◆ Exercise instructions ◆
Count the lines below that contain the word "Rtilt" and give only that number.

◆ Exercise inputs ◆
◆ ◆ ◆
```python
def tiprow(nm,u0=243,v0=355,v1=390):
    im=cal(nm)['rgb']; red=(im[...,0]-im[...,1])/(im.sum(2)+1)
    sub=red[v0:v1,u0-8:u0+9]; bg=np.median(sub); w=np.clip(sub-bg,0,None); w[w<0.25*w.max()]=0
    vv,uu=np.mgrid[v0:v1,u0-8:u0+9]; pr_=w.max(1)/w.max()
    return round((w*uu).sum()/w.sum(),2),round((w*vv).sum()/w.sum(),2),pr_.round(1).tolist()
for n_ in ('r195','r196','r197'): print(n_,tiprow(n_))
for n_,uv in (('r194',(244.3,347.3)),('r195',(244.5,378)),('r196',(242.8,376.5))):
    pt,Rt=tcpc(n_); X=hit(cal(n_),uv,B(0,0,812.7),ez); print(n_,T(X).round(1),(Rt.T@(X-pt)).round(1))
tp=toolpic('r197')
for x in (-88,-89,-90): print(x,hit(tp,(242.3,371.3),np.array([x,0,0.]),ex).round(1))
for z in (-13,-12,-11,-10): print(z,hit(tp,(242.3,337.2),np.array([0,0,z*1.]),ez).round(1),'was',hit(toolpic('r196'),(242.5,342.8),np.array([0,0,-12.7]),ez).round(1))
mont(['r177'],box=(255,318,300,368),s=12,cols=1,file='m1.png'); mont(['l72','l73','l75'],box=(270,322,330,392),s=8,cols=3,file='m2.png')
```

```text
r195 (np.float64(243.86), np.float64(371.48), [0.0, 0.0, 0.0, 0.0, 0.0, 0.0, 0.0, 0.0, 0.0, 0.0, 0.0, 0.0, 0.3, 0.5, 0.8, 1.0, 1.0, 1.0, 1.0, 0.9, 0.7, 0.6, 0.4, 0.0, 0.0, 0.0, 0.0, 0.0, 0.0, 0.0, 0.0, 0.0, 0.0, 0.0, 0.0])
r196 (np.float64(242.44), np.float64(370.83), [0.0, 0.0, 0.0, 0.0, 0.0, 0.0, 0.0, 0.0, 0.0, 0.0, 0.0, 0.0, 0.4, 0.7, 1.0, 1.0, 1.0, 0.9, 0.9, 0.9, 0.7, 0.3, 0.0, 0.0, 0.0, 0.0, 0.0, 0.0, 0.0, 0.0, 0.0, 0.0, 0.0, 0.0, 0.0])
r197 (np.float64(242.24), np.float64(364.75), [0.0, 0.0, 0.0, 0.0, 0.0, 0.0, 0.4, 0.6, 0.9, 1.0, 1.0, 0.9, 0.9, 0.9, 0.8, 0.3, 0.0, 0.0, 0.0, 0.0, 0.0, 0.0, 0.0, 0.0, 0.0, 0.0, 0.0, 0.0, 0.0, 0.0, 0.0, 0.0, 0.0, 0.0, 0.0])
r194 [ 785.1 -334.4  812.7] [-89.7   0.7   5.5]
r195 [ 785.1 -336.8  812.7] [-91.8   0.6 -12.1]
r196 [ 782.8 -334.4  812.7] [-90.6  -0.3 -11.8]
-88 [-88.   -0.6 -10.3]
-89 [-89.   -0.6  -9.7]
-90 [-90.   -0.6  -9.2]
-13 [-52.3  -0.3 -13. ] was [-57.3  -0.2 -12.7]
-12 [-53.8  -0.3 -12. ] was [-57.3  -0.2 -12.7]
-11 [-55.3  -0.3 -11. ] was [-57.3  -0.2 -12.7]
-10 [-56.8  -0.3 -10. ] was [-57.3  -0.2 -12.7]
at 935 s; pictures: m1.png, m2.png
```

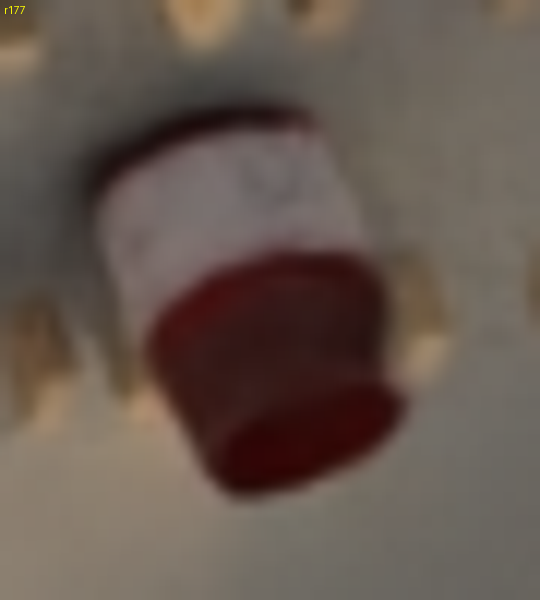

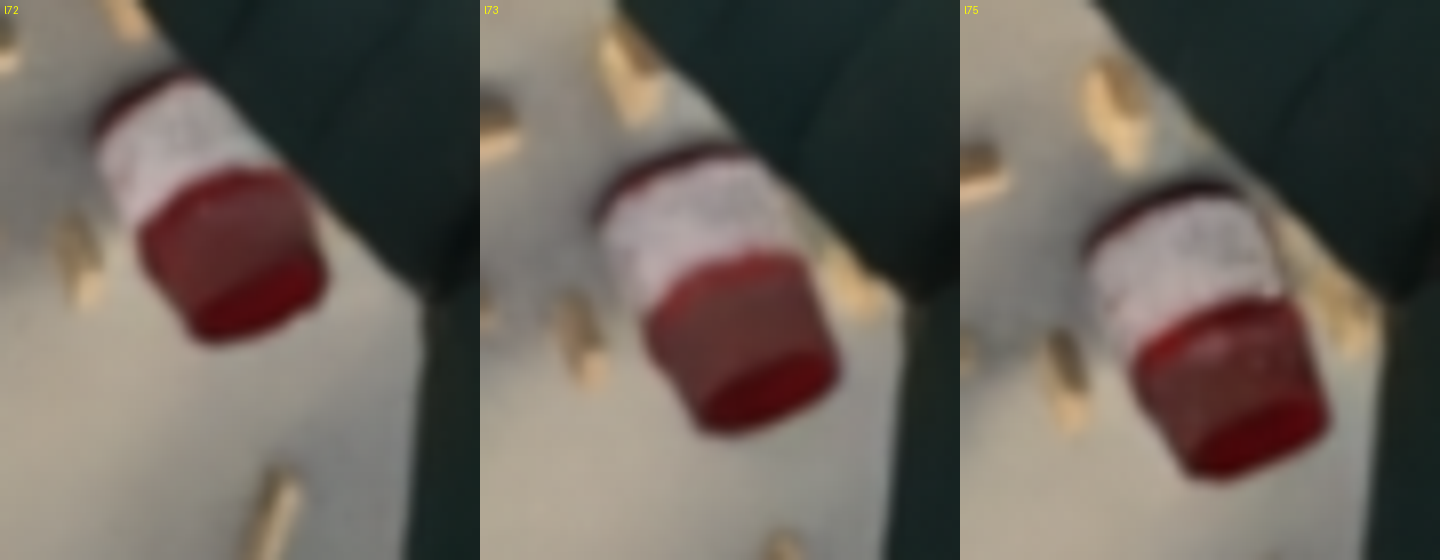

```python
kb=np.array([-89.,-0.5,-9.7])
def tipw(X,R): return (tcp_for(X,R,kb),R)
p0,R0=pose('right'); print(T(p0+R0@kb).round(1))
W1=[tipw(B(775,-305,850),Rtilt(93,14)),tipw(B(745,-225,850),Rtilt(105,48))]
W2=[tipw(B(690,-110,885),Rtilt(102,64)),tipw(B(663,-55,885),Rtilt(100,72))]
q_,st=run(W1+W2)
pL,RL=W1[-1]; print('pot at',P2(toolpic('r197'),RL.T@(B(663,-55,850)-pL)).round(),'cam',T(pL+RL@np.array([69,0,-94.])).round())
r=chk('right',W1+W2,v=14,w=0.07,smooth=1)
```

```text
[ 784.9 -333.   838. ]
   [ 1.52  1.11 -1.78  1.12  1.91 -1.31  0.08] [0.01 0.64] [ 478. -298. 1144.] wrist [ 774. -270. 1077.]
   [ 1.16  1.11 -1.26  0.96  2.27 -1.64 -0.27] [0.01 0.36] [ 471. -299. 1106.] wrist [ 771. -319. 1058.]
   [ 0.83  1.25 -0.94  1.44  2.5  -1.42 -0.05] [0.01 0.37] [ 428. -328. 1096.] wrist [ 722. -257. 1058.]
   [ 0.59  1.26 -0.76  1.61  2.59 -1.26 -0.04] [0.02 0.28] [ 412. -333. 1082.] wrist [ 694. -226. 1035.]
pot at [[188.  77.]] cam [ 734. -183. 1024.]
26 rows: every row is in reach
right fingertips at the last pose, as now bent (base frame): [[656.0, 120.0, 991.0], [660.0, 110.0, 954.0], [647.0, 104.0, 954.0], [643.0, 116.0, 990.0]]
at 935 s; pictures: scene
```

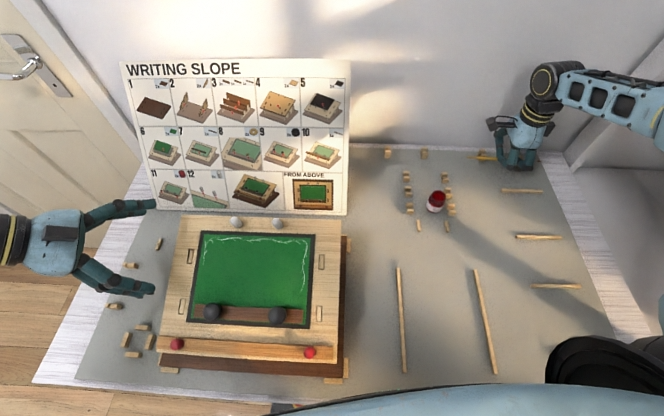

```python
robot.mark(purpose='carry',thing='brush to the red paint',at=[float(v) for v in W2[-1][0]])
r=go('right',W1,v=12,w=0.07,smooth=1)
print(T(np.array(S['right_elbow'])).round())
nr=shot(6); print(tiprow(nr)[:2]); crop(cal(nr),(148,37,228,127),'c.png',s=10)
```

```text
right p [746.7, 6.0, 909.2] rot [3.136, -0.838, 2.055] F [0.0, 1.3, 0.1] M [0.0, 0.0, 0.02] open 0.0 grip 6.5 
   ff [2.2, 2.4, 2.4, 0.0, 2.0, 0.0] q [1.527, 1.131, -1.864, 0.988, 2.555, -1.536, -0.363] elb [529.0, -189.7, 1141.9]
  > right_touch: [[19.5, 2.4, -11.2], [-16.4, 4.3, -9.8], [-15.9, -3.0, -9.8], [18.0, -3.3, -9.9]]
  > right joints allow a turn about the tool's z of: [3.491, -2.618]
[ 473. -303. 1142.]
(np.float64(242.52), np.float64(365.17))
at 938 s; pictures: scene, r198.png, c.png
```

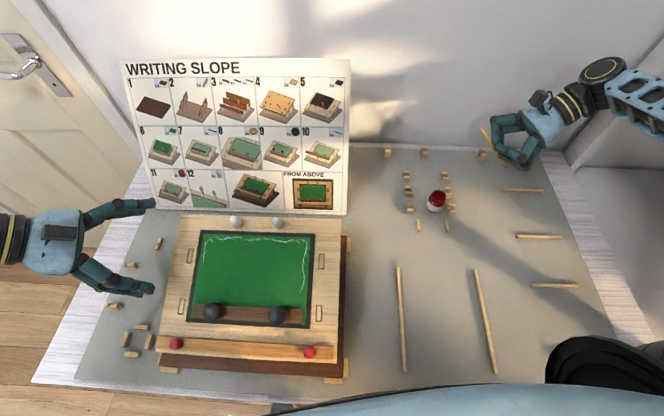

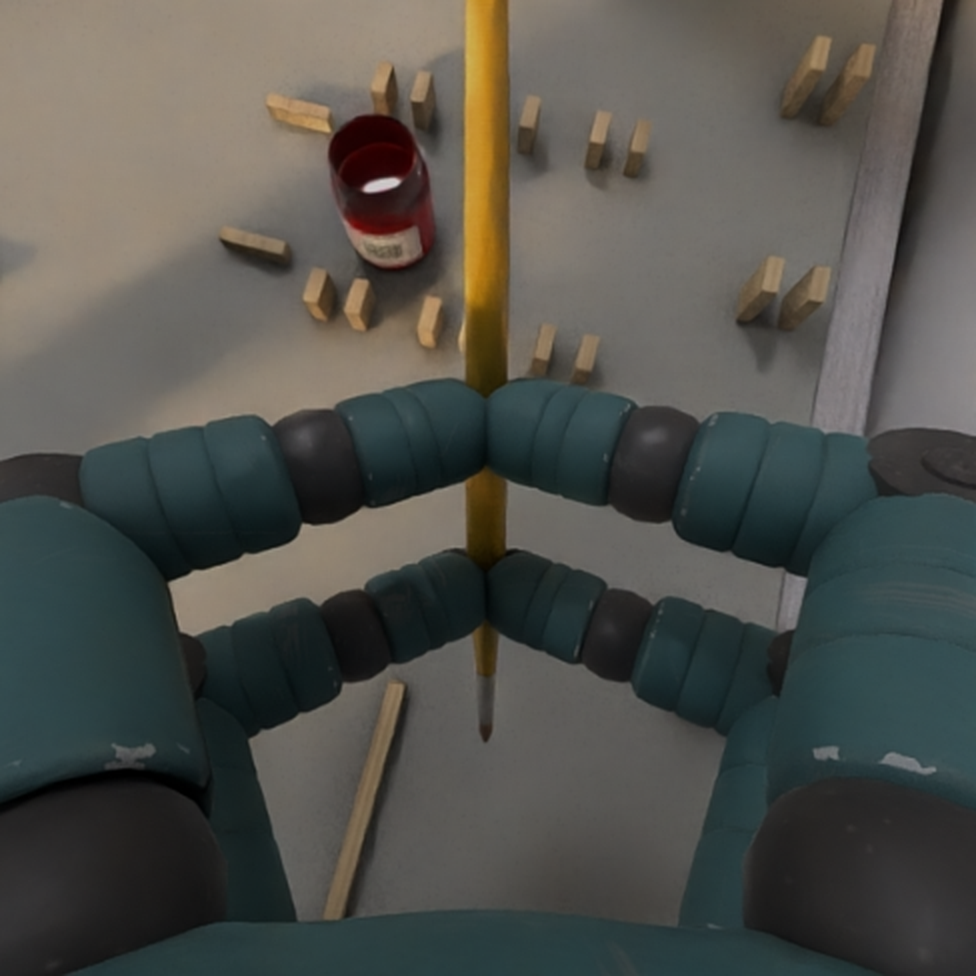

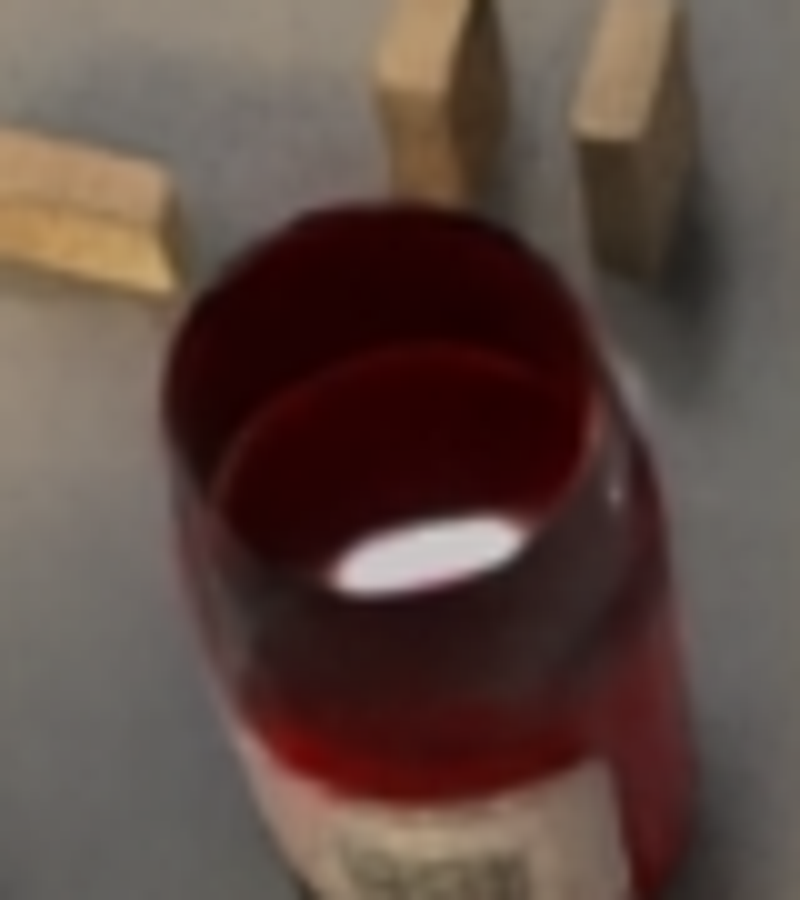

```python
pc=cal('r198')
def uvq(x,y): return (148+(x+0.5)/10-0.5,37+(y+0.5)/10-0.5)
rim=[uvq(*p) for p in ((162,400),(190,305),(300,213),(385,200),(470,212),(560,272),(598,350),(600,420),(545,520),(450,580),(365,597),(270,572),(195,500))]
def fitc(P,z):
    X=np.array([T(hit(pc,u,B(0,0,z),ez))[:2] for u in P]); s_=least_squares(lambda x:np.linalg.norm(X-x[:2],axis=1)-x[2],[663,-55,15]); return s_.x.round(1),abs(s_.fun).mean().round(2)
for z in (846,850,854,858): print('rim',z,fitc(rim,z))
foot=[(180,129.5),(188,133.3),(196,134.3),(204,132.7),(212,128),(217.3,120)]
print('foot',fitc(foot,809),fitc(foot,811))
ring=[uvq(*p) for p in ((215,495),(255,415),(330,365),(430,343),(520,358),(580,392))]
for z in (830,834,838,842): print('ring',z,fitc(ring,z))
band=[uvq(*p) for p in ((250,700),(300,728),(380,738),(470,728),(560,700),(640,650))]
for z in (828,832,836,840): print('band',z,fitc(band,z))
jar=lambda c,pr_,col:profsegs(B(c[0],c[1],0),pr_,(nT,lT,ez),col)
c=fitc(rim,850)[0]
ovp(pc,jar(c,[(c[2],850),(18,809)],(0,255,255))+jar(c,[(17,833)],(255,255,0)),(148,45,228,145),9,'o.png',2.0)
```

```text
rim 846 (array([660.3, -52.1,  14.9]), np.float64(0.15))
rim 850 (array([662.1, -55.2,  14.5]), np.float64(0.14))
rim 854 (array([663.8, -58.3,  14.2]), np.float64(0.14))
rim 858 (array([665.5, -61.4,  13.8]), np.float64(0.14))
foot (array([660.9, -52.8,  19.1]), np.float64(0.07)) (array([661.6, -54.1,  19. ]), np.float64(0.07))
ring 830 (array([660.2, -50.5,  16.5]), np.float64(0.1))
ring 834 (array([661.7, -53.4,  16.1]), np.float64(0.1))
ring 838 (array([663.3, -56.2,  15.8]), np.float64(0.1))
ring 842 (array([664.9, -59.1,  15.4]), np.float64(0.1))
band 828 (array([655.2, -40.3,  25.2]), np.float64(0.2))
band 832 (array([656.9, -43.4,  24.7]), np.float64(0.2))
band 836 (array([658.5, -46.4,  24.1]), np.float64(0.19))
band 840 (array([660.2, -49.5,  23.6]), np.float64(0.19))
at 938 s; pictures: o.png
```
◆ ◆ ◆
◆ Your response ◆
2